Sento la stretta allo stomaco serrarsi, nonostante la selezione non mi riguardi, non più. Sto già pensando a quella che avverrà tra pochi minuti, quella dei senior. Ricordo bene il panico dei miei primi anni di Mietitura, lo sguardo fisso sulle strisce di carta danzanti dietro il vetro, gli attimi senza fine mentre una di esse viene portata alla luce, lo spietato sollievo al suono di un nome sconosciuto. E oggi ancora tutto questo si rinnova nella preghiera silenziosa, disperata, che in questo momento di certo si sta alzando muta da decine e decine di cuori in tumulto come il mio. Non io, non io. Janus estrae una strisciolina, la spiega. Il silenzio è tale che posso sentire distintamente il respiro di Baria, accanto a me.

“Codrina Wheaterson!”

Il sangue si fa ghiaccio. Lo sento improvvisamente immobile nelle vene, mentre il respiro mi si mozza. No. Non è possibile. Baria si fa scappare un'esclamazione a mezza voce, mentre intravedo Codrina nel movimento generale di teste delle sue amiche e coetanei che si voltano a guardarla. Lentamente, come in trance, lei esce dalla fila e a passi esitanti si avvicina al palco. Due Pacificatori le si mettono subito dietro per scortarla a destinazione. E' di spalle, ma posso vedere come se l'avessi di fronte il suo bel viso reso pallido dallo sgomento. Come in un brutto sogno, la vedo salire sul palco, Janus la fa presentare.

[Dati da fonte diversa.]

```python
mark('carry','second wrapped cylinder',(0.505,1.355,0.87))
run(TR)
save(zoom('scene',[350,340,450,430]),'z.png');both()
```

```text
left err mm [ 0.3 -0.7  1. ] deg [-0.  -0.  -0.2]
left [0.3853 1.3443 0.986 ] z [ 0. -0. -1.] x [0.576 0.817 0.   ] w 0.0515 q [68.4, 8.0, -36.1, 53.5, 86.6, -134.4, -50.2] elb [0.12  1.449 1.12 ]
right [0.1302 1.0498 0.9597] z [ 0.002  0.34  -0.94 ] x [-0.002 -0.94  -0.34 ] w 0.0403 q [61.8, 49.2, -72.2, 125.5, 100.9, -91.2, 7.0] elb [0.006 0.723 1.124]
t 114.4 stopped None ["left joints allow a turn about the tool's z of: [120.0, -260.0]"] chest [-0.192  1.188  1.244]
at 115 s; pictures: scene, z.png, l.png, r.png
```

“Allora, Codrina, quanti anni hai?”

“...Dodici.”

Non vedo i suoi genitori, nella folla alle nostre spalle, ma posso immaginare senza fatica anche le loro facce, mentre assistono impotenti. “Un bell'applauso per la nostra Codrina!” Esclama giulivo il presentatore, mentre pochi e svogliati battimani si alzano qua e là. “E ora il giovane o la giovane senior che la accompagnerà nell'arena!” Fa per avvicinarsi di nuovo all'urna.

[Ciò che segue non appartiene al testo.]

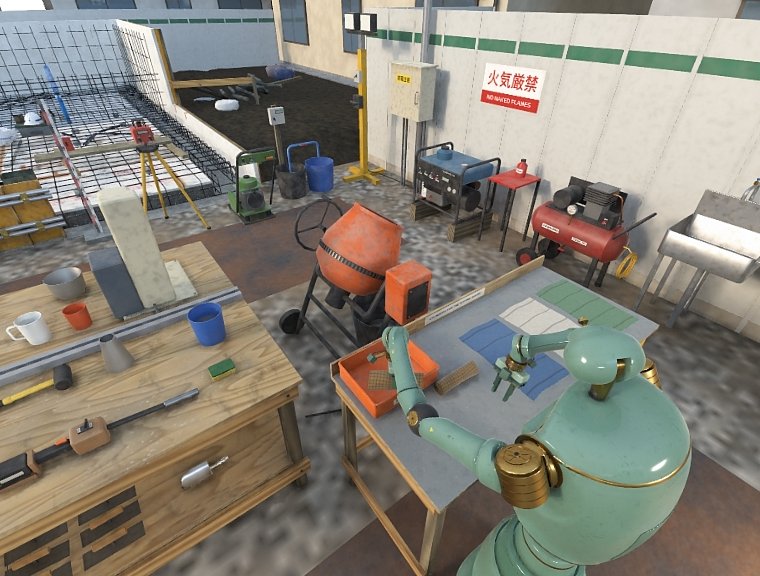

Sento il mio corpo che scatta in avanti, come se qualcuno mi spingesse con violenza, ma nessuno mi spinge, sono invece io che spingo e sgomito freneticamente per farmi largo; mentre sento qualcuno che urla “VOLONTARIO!!! Mi offro volontario!”

Avverto delle esclamazioni, tra cui, mi sembra, la voce di Baria che urla qualcosa, ma ormai sono fuori dalle file, ed è solo quando il tipo esclama sorpreso ed entusiasta, e stavolta non deve simulare, “Abbiamo una volontaria!”, che mi rendo conto che la voce che urlava era la mia.